I could go on and on but I think these 10 are the basics. Always think of your customer as having ADD and paranoid. Solve these two problems and you should have a lower than average shopping card abandonment rate.

Forget the sale, focus on the lead

Monday, June 16th, 2008

Too many people try too hard to get people to whip out their credit card and purchase online. Unless you are a huge brand name online, the highest conversion you can expect (the amount of sales you get divided by your total number of visits) is about 2%. I hardly see more than a true 2% conversion rate when you ask for a credit card.

Now, when it comes to gathering data (an online lead) you can get as high as 15%. If you are a good sales person, you should be able to close half of your warm leads. If you closed half, your overall conversion would be 7.5%. This is about 4 more sales that you would have if you would have relied only on your website to close the deal down.

Imagine what you would have to do to get your website to close 400% more sales. You would most likely need to do 4x the amount of marketing. What would you rather have?

If I see another Google ad my head is going to explode

Friday, May 2nd, 2008

Are you as sick of seeing the ad below as much as me?

google adsense copy

If I see another Google ad my head will explode.

With the reach they currently have, I believe Google will start doing more bad than good for themselves. They will have the same issue that Alta Vista/Yahoo/Excite had in the 90’s. Although banner ads are now have a click through rate of under 1%, when they first came out, you could get a click through rate close to 6%.

Right now, all data shows that text ad’s kick the crap out of graphic ads all day long. The problem is that more than 50% of ad-based websites are displaying Google ad results. If people see the same thing over and over again, they will simply stop clicking on them.

Website owners, please start spreading your wings a bit. There are other ways to make money and more advertisements to make money on. The more we see them, the less often we will click.

Stop worrying about yesterday - what does last month look like?

Saturday, March 1st, 2008

Far too many times when we start working with clients on their internet marketing campaign are we asked by the client to send daily/weekly reports and give them our insight about each day. This could be one of the biggest problems we are faced with.

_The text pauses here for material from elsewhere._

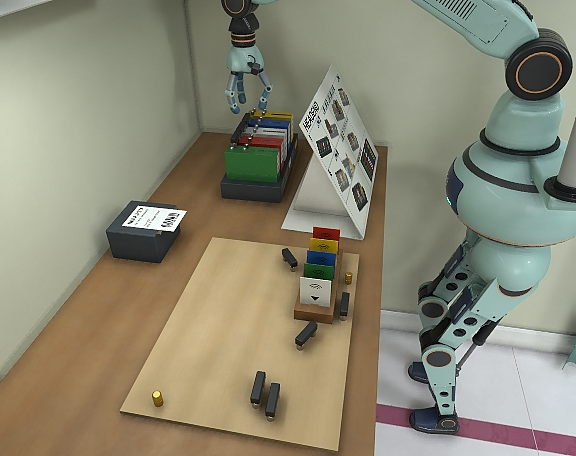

Companies online have become obsessed with data to the point that they stopped looking at longer-term benefits of any given campaign. “What did yesterdays Google campaign yield for me yesterday?” “on Tuesday we got 73 orders, today only 52, should we shut the campaign off?”

The fact is, there are fluctuations online that no one can really point to. I call it the Conversion Chaos Theory. Although there is no evidence of what causes cycles in ecommerce, they are there. Sure, there are the obvious holiday/vacation/weekend cycles that most retailers see, but there is evidence of chaotic cycles that could be attributed to complete randomness.

I would say that although we recommend looking at daily spends to make sure something really crazy is not happening, do not knee jerk your campaigns every day (or week for that matter) as to see the whole picture you really need a longer term sampling size. I typically recommend 3-4 weeks minimum before making huge changes. Always remember, data from failing campaigns will teach you just as much or more than data from winning campaigns. So waiting the extra time even on a failing campaign will surely teach you even more about your online business model.